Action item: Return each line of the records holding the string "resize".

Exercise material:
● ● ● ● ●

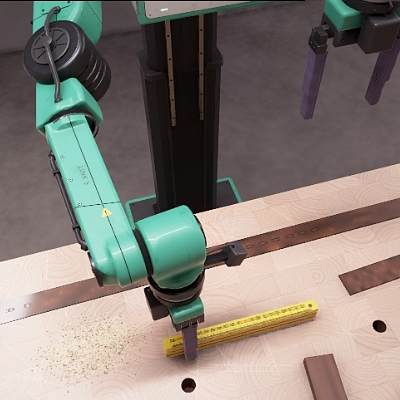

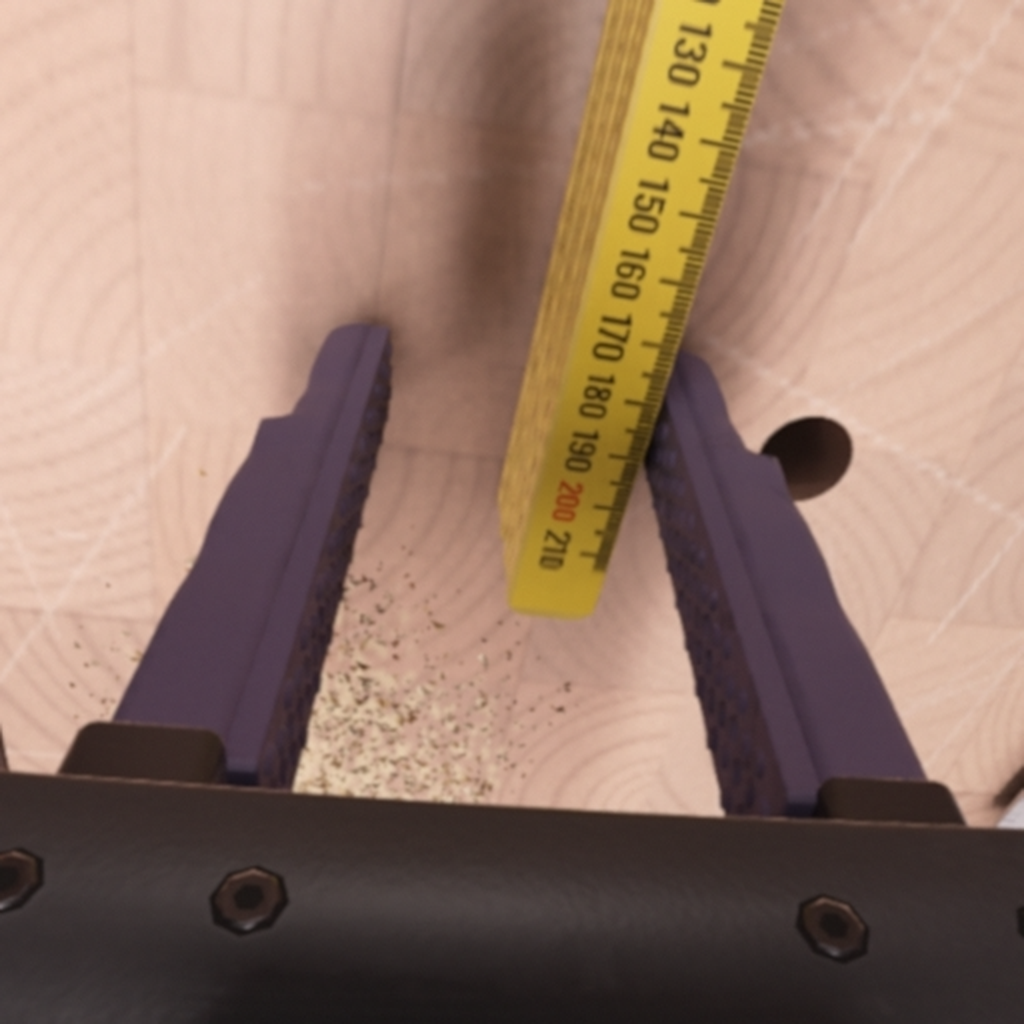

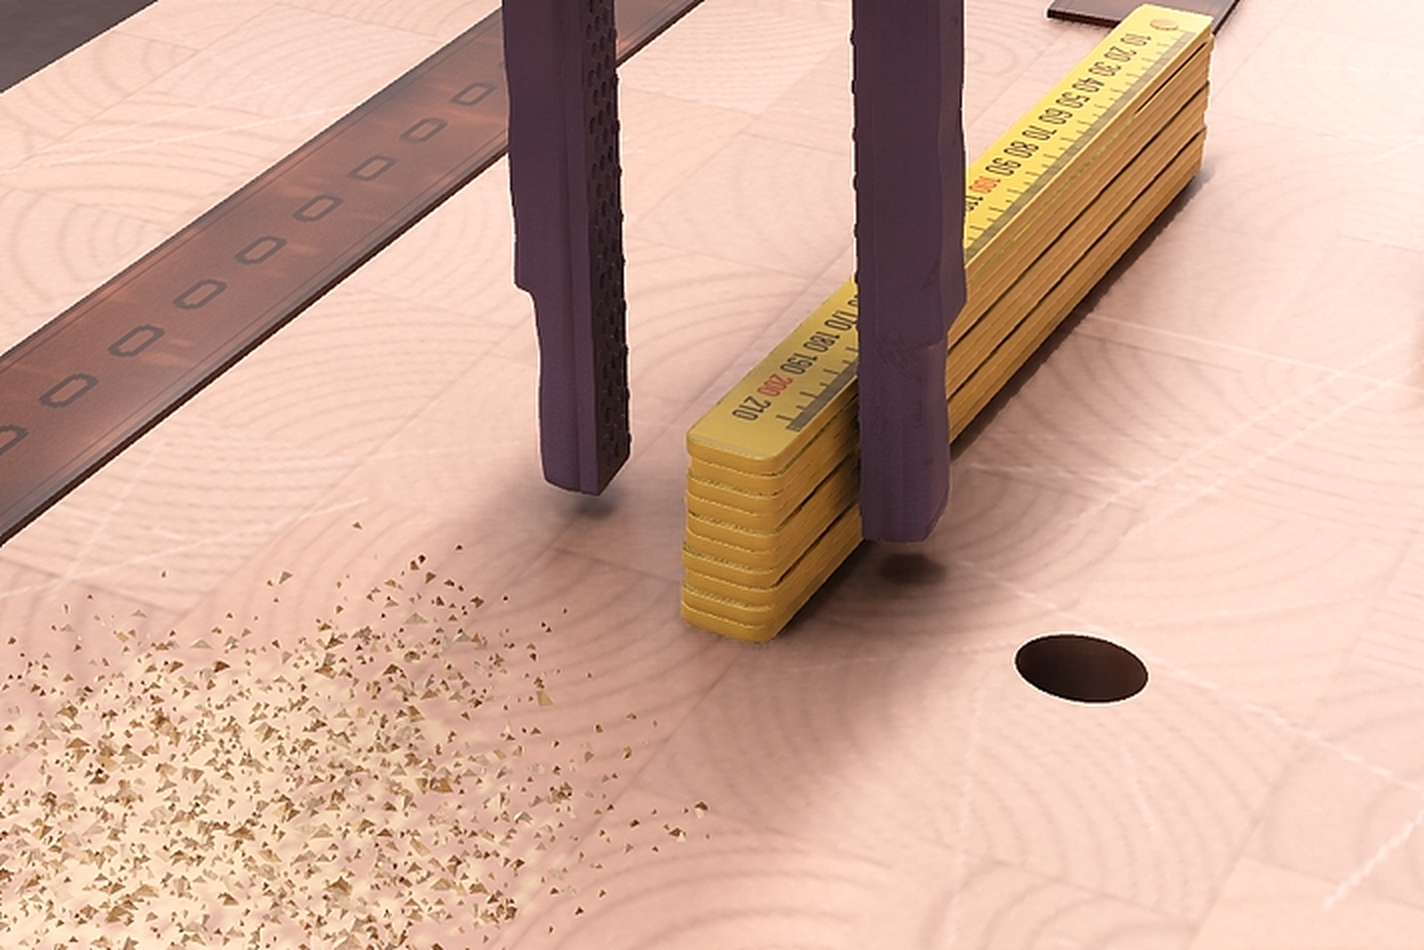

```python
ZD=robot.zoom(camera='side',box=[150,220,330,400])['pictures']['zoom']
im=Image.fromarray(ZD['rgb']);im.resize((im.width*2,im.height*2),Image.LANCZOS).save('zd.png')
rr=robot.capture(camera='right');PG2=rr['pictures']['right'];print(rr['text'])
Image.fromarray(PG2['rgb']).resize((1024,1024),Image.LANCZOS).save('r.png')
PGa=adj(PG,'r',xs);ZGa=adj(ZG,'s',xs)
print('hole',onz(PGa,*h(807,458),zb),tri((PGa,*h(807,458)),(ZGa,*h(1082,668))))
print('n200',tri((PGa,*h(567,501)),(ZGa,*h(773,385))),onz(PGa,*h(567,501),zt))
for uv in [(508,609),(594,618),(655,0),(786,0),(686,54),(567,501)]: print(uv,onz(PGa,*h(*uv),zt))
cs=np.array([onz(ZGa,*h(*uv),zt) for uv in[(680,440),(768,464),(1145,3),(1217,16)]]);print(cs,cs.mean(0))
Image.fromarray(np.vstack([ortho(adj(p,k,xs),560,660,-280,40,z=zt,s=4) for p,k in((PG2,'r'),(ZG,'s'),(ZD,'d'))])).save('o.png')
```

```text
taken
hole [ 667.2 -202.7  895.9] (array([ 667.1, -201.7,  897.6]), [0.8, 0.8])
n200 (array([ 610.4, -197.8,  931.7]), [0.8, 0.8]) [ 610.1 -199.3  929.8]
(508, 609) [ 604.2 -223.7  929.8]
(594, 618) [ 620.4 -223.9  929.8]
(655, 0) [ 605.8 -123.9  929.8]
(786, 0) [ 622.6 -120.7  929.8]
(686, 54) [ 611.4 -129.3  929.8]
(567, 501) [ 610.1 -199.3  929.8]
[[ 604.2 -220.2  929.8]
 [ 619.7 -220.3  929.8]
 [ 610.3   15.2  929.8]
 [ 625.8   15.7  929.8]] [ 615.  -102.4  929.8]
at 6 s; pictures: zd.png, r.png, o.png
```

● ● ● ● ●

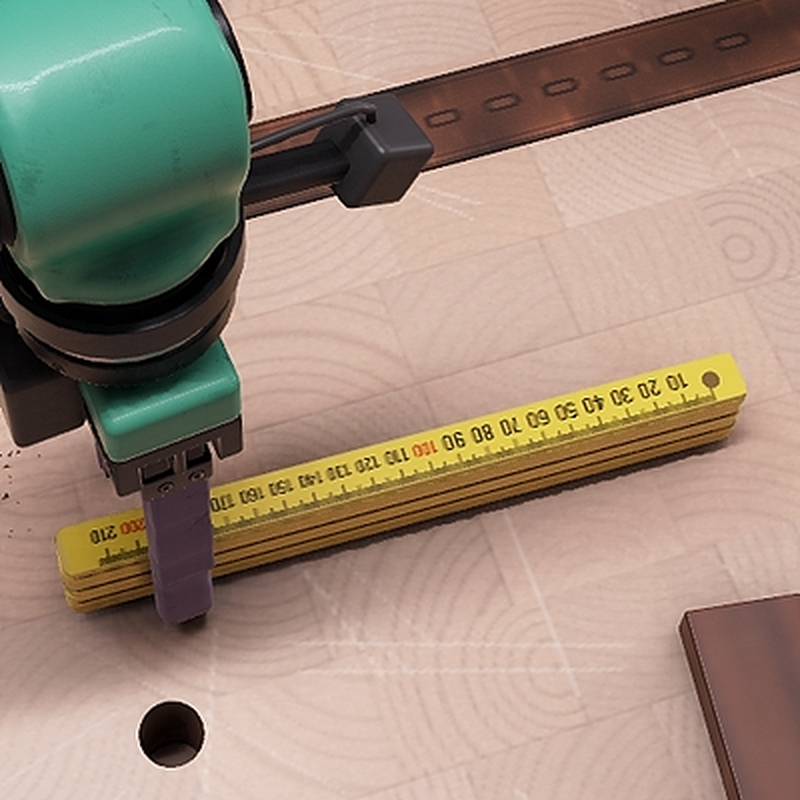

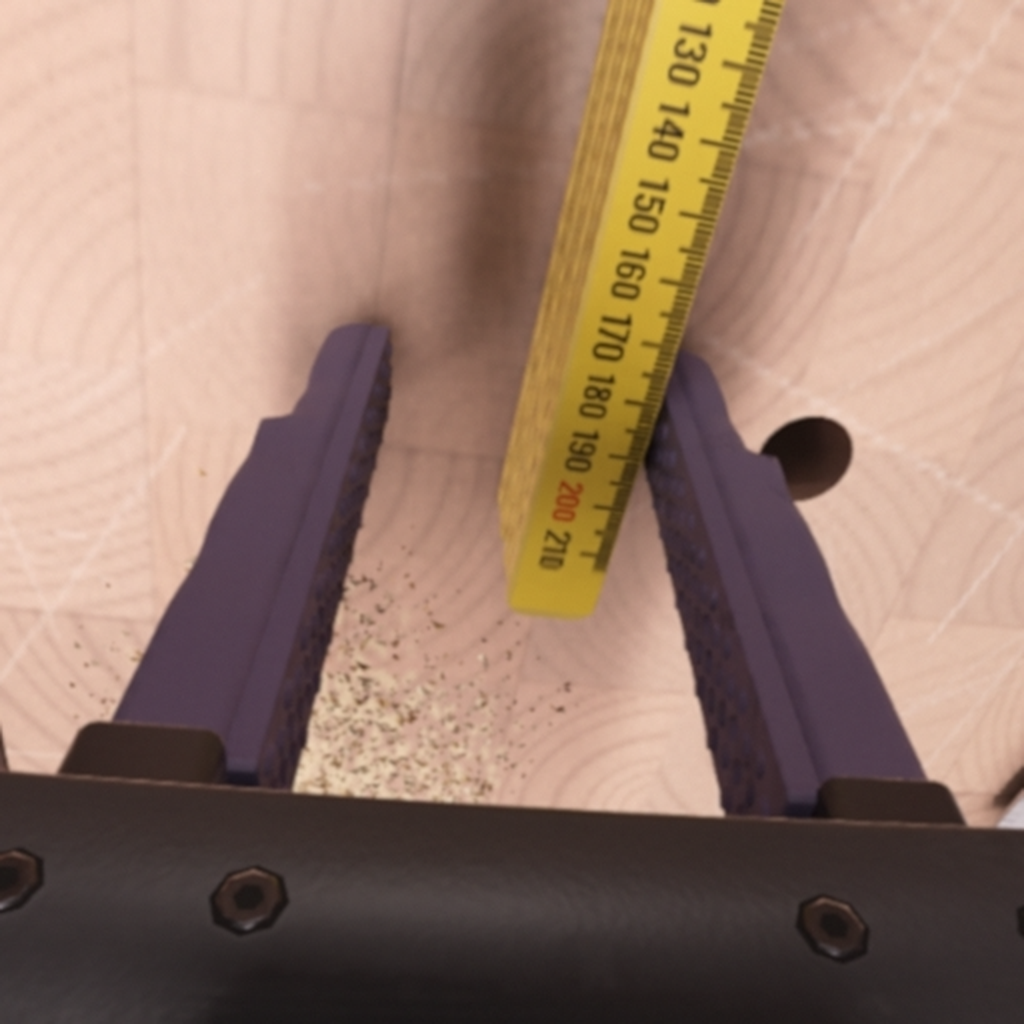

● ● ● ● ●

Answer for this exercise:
im=Image.fromarray(ZD['rgb']);im.resize((im.width*2,im.height*2),Image.LANCZOS).save('zd.png')
Image.fromarray(PG2['rgb']).resize((1024,1024),Image.LANCZOS).save('r.png')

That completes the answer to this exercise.